The range of most rock records is tiny; seems to average between -8 and -16 dBfs. I wish artists would wise up and start releasing 'loudness mixes' and 'natural mixes' where not everything is boosted to stupid levels. I think a lot of modern artists might not sound so good if we could hear mixes of their music at -24dBfs and below where the peak limiter doesn't hit 0db every second.

Re: Both are bad choices.
by NightSwimmer

The problem is not so much the recording techniques as the absolute lack of inspiration and talent.

The pop music pablum that we are being fed nowadays could be just as easily (and for the most part -- probably is) generated by computer algorithms rather than human artistry.

This applies to rock, country and just about any other category/genre of popular music.

Re: Both are bad choices.
by Eigenvector
The talent is out there, you just have to look for it. I've noticed that all music goes through phases, hot phases, cold phases, check cashing phases. We're just in the check cashing phase right now. The problem is with people who don't stick with it, don't recognize what it was they liked about the music and flee to something reactionary out of spite and irritation.
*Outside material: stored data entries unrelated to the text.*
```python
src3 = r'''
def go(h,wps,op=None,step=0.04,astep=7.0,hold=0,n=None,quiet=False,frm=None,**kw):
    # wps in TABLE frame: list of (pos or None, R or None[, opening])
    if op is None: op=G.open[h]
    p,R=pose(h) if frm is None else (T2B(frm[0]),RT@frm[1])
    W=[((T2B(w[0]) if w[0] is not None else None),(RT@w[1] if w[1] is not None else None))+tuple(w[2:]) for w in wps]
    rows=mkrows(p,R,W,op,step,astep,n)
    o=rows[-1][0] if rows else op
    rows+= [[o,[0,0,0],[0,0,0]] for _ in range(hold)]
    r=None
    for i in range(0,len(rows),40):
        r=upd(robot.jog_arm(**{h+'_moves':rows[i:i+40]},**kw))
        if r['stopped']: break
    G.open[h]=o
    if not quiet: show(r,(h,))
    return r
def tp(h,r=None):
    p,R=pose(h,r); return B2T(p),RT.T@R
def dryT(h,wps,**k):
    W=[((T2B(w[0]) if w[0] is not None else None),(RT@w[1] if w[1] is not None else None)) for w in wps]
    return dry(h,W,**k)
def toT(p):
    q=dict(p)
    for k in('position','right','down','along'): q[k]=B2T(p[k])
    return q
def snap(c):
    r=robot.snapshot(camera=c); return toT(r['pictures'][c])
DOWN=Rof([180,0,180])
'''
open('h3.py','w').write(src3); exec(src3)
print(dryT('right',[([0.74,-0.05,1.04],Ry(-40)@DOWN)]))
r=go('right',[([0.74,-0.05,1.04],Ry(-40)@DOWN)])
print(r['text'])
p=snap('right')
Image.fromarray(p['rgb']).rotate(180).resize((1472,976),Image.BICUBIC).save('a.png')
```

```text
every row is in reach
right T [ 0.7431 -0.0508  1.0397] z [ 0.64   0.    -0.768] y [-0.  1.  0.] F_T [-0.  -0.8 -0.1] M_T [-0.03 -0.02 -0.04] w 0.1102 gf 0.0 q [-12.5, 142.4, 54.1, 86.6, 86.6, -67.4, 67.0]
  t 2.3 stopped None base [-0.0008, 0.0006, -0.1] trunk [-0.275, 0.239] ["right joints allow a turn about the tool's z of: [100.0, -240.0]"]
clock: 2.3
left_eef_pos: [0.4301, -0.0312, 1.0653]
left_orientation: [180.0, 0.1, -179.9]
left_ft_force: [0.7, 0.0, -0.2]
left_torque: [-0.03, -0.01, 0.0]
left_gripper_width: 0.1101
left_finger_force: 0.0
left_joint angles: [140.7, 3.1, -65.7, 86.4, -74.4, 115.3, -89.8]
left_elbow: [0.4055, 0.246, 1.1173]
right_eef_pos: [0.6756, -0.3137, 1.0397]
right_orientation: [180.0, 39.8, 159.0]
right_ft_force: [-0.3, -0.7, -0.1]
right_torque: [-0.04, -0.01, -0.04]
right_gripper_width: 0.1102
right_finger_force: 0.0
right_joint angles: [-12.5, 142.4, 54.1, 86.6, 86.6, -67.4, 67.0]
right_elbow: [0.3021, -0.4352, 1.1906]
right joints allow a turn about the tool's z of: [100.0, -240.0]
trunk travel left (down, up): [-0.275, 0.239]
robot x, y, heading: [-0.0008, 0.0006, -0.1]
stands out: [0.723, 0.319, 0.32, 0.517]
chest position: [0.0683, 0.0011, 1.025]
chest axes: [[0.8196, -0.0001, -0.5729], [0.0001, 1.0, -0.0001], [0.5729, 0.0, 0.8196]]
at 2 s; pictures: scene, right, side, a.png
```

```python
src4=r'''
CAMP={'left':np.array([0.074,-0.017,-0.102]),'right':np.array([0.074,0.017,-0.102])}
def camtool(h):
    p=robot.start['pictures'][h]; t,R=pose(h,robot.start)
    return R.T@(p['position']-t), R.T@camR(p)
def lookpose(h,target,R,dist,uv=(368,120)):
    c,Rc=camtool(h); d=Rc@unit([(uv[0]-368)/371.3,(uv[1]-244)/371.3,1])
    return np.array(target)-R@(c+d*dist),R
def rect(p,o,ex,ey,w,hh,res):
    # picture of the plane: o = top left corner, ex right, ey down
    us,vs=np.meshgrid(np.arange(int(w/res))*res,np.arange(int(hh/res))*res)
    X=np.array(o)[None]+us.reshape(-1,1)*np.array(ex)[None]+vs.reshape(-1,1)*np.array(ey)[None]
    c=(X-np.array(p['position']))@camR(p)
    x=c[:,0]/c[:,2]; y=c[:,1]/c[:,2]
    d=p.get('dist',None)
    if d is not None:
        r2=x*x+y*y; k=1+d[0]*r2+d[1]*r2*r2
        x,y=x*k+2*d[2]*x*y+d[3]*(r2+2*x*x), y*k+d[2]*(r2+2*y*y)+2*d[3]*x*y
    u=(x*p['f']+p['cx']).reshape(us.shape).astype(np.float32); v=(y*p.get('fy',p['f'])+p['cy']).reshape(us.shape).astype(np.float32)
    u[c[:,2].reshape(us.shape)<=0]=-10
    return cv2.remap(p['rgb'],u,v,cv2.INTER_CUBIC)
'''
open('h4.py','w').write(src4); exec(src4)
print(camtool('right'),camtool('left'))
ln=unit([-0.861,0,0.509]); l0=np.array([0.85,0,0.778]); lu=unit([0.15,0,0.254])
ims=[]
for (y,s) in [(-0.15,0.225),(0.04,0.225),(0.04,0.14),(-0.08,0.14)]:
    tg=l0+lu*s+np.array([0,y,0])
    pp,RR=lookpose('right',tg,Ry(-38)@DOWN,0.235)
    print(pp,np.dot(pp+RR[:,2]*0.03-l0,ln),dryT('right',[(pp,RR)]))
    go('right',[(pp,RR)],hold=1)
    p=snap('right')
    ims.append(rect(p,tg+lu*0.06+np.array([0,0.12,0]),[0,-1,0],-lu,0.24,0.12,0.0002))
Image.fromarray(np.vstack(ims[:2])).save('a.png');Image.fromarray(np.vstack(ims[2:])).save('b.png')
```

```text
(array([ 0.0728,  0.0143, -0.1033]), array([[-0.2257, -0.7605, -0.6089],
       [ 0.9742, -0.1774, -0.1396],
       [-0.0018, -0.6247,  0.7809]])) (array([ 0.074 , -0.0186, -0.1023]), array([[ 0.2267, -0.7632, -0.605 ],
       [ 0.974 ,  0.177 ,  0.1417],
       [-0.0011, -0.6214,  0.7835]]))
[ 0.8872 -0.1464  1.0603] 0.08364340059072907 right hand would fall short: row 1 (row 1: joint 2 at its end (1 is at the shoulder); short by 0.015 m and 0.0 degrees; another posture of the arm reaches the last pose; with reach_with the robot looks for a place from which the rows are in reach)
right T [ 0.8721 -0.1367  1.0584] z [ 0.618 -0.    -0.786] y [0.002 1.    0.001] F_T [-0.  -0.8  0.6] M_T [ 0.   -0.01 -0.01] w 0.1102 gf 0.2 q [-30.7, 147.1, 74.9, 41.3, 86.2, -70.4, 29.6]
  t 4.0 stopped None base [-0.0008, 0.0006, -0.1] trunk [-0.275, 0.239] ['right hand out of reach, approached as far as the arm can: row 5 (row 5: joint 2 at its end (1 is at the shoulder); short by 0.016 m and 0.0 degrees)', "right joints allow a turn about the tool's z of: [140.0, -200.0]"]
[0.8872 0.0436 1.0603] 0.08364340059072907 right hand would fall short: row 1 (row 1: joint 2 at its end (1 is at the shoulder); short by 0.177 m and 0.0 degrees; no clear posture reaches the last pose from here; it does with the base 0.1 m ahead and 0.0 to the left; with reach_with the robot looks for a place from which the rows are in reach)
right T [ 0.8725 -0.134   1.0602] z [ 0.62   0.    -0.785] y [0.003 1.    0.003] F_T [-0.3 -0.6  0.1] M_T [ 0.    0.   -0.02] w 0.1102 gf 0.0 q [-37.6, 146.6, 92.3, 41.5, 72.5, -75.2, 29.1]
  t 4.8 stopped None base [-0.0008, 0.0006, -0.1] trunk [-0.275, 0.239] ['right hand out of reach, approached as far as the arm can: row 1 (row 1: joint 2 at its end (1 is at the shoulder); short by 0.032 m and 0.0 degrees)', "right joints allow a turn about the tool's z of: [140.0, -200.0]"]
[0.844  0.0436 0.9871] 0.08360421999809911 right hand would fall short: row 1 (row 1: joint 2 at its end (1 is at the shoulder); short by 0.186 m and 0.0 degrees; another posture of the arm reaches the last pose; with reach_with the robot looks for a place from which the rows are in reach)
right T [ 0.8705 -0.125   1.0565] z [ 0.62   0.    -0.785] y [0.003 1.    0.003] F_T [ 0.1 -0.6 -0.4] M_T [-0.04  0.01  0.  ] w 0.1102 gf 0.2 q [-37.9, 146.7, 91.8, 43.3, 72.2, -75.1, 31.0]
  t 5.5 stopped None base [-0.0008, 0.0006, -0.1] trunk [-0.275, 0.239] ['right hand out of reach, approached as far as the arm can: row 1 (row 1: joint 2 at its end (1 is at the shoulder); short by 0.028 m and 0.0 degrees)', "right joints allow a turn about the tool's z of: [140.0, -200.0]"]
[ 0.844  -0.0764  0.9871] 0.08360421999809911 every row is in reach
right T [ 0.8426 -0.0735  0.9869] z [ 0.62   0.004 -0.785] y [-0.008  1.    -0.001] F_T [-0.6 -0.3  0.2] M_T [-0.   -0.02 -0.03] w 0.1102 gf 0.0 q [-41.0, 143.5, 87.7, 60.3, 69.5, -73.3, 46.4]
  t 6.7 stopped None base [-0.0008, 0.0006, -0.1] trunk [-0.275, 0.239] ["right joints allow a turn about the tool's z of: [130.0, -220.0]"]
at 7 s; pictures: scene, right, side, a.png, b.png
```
Or you have people who are so eager to find "THE NEXT BIG THING!" that anything in their catalogue over 2 months is considered "dated and worthless" (unless of course the music is popular then it's a hipster collectors item). The OP reminds me of those poor misguided souls who embraced experimental jazz but never really listened to jazz anything before 1970. All those people who thought Miles was hot shit, even when it was clear all that pot and heroin turned his brain to mush.